BnR NA CONFERÊNCIA DE IMPRENSA

SC Braga

BnR: Pergunto-lhe sobre a situação de André Castro, se é de alguma forma grave, e também lhe pedia um comentário relativamente às estreias de Sporar e Borja.

Carlos Carvalhal: A situação do André parecia mais grave, mas é uma pequena entorse tibiotársica, não parece ser nada por aí além. Sobre o Borja e o Sporar, deram excelentes indicadores. O Borja fez bom jogo pelo corredor esquerdo. Valorizei muito a sua prestação e, com o tempo, foi melhorando, tal como o Sporar. Com o tempo, vão melhorar muito mais, principalmente no enquadramento com os colegas. O Sporar fez uma boa prestação, não conhece ainda as rotinas da equipa. Ambos tiveram de ir para dentro e nós estávamos necessitados de gente fresca para nos poder ajudar.

Portimonense SC

BnR: Depois de ver a equipa sofrer esta reviravolta, o que sente que faltou por fazer, em campo, para conseguir chegar à vitória?

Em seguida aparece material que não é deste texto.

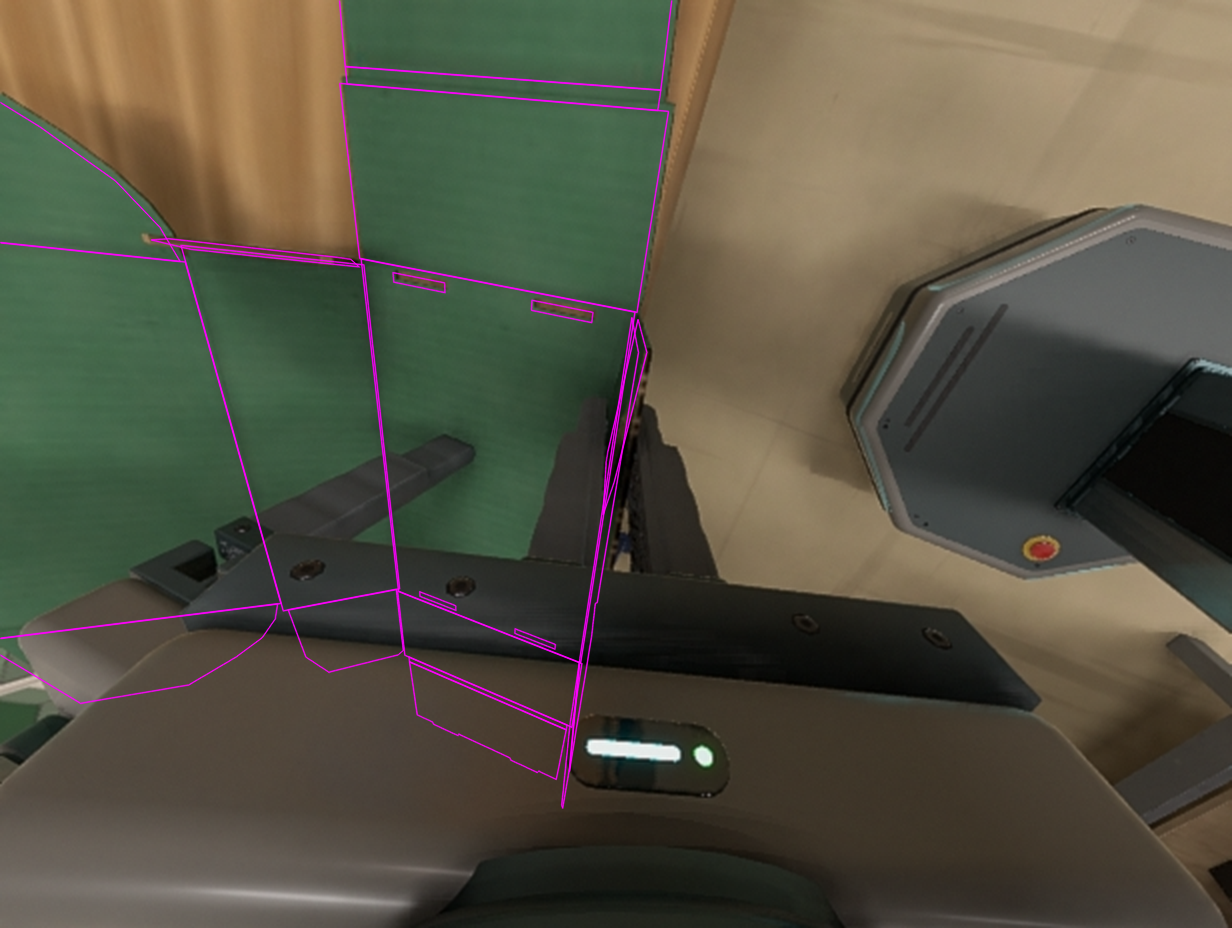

Paulo Sérgio: Faltou fazer golos e não sofrer golos. Quanto ao jogo, faltou fazer tudo. O Braga foi muito forte. A equipa trabalhou. Trabalhou para impedir a fluidez do SC Braga. Sofremos um golo de bandeira, o Piazon sacou um golo fabuloso e pouco podíamos fazer. Deixa-nos um sabor amargo de frustração. Com mais discernimento, tínhamos feito o segundo golo. A equipa mostrou qualidade e coragem. Tiro-lhes o chapéu pelo trabalho que fizeram. O resultado não traduz o que foi o jogo, mas o futebol é isto. Estamos frustrados.